A memória, orgânica e em constante fluxo, não existe só para as grandes instituições de guarda. Em contraponto a institutos culturais, museus pomposos e controles rigorosos de acervos privados ou públicos, um grupo de profissionais da cultura que atua fora dos grandes centros do país – logo, afastados dos mais privilegiados na pirâmide social brasileira – vem desenvolvendo trabalhos fundamentais de preservação de todo tipo de material produzido em seus ambientes e vida e de trabalho. Alguns deles se reuniram na manhã de sábado (25/6), no Centro de Convenções de Ouro Preto, para a mesa “Direito à memória audiovisual: a resiliência periférica”.

Entre eles estava o cineasta e educador Lincoln Péricles (LKT), veterano de festivais da Universo Produção e com um trabalho de produção constante na região do Capão Redondo, em São Paulo. Ele relembrou o quanto o coletivo das comunidades é parte incontornável não só do cotidiano diário, mas da manutenção e propagação de memórias. Para exemplificar, Péricles exibiu o curta-metragem “Mutirão: O filme” (2022), no qual ele, junto com a sobrinha ainda criança, repassa fotografias da construção de moradias feita pela Associação Povo em Ação, no Capão.

“Eu quis organizar e preservar a memória da criação da minha quebrada, que é a Cohab Adventista, localizada no Capão Redondo, e como isso afetava o jeito nosso de fazer cinema e de existir ali naqueles espaços”, comentou ele. Para o realizador, viver e filmar no seu território são atividades diretamente conectadas e é preciso compreender e sempre relembrar de que forma aqueles espaços passaram a existir independente do poder público, quase sempre ausente das ações locais.
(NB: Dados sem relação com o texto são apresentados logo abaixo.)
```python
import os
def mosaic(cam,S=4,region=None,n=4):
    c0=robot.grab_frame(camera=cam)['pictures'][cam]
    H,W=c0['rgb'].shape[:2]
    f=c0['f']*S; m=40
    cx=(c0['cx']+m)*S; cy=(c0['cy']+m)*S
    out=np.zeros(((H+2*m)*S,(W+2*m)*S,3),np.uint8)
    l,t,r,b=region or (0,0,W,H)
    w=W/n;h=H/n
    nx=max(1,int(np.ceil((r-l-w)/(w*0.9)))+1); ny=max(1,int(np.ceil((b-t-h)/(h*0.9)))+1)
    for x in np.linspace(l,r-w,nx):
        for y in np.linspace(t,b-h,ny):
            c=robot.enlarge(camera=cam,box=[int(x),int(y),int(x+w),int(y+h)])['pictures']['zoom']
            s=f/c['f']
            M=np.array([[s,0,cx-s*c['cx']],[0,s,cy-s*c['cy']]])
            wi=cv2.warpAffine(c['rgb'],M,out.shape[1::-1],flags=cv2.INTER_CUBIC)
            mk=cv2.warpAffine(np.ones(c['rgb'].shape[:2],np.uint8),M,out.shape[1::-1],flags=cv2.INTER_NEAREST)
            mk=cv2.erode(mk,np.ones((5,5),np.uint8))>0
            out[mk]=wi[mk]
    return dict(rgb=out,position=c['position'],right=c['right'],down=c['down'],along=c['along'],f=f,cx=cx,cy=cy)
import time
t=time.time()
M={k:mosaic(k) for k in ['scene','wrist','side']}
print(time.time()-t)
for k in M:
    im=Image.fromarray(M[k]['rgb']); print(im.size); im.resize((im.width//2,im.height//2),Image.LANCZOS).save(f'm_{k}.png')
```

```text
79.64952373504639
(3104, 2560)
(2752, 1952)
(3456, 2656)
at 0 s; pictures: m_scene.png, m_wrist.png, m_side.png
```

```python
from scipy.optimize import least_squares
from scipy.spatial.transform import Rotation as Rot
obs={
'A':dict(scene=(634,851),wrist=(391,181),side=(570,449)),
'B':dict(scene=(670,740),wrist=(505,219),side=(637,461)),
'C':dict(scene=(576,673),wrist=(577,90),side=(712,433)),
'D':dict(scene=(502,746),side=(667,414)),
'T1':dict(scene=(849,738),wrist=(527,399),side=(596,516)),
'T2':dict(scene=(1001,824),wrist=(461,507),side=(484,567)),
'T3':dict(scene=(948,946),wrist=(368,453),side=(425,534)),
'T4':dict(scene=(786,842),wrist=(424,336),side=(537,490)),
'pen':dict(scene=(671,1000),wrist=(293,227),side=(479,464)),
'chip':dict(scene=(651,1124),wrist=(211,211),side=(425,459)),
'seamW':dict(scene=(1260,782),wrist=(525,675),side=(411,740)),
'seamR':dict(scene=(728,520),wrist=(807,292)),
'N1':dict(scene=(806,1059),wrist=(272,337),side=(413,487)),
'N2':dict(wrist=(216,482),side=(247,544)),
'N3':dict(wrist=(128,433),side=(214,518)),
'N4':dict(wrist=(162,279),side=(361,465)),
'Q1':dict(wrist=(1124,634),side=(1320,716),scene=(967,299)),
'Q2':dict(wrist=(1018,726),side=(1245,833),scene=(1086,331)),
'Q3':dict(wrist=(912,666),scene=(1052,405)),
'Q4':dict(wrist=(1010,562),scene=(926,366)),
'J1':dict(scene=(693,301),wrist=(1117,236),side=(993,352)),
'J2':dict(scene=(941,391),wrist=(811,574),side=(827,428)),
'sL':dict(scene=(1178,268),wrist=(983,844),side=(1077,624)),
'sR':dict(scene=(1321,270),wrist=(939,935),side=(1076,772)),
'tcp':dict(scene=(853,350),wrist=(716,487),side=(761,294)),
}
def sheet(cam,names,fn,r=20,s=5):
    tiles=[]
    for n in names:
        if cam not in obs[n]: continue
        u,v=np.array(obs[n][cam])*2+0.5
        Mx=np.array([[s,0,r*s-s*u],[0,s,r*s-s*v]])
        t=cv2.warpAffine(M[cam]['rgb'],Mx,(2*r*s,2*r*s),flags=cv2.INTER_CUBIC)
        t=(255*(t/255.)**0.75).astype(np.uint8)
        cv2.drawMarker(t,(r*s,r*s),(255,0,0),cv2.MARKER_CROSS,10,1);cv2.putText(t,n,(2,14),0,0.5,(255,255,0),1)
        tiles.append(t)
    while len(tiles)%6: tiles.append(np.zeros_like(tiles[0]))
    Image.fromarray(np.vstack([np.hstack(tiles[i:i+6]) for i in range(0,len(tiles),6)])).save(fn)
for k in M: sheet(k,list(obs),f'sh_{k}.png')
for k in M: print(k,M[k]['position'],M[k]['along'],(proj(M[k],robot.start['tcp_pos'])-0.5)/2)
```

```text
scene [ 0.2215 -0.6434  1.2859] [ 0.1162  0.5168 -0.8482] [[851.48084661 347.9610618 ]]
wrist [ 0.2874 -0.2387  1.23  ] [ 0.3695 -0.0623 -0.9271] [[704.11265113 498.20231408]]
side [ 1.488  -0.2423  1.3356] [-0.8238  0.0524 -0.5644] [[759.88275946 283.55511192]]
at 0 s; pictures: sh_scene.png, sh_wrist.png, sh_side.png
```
Pegar a câmera e captar esses registros, para ele, é eternizar esse trabalho a partir de um ponto de vista interno e local, sem intermediários.

O museólogo João Pedro Rodrigues, responsável pelo Museu das Favelas (SP), também participou da mesa e disse que, na prática, não existem grandes diferenças de metodologia na organização de acervos da periferia em relação às instituições maiores. O que difere, sem dúvidas, é o acesso a recursos e a legitimação social. “O princípio museológico, patrimonial, é o mesmo. Mesmo dentro de casa, a gente sempre está fazendo escolhas do que guardar, do que descartar e como apresentar aquilo que decidimos ficar. Por que guardamos alguma coisa? E o que vamos fazer com aquilo? É para a memória? Para alguma utilidade?”, disse João Pedro. “No nosso caso, tem muitos casos em que a guarda é inicialmente para fins utilitários, pra um uso muito específico pra uma história. Por exemplo, o time de futebol de várzea, ele precisa guardar as fotos, os relatórios, os registros de 30, 40 anos, que é o que vai provar a existência desse time e ajudar a conseguir uma verba quando for no gabinete de um vereador. Mas tem também um sentido de guarda histórica, não só de utilitarismo”, citou João.

Ele ainda apontou o tratamento distinto do Estado brasileiro em relação aos abismos econômicos de quem trabalha com preservação. “Esse direito à memória que a gente está falando não nos é dado quando não temos estrutura (na periferia). Essa é a diferença quando a elite resolve guardar o que ela deseja: o Estado automaticamente vira uma estrutura para que aquilo seja guardado. Então quando falamos de preservação na periferia, o que se altera é a disputa pela guarda e pelo direito à memória que o Estado quer priorizar”.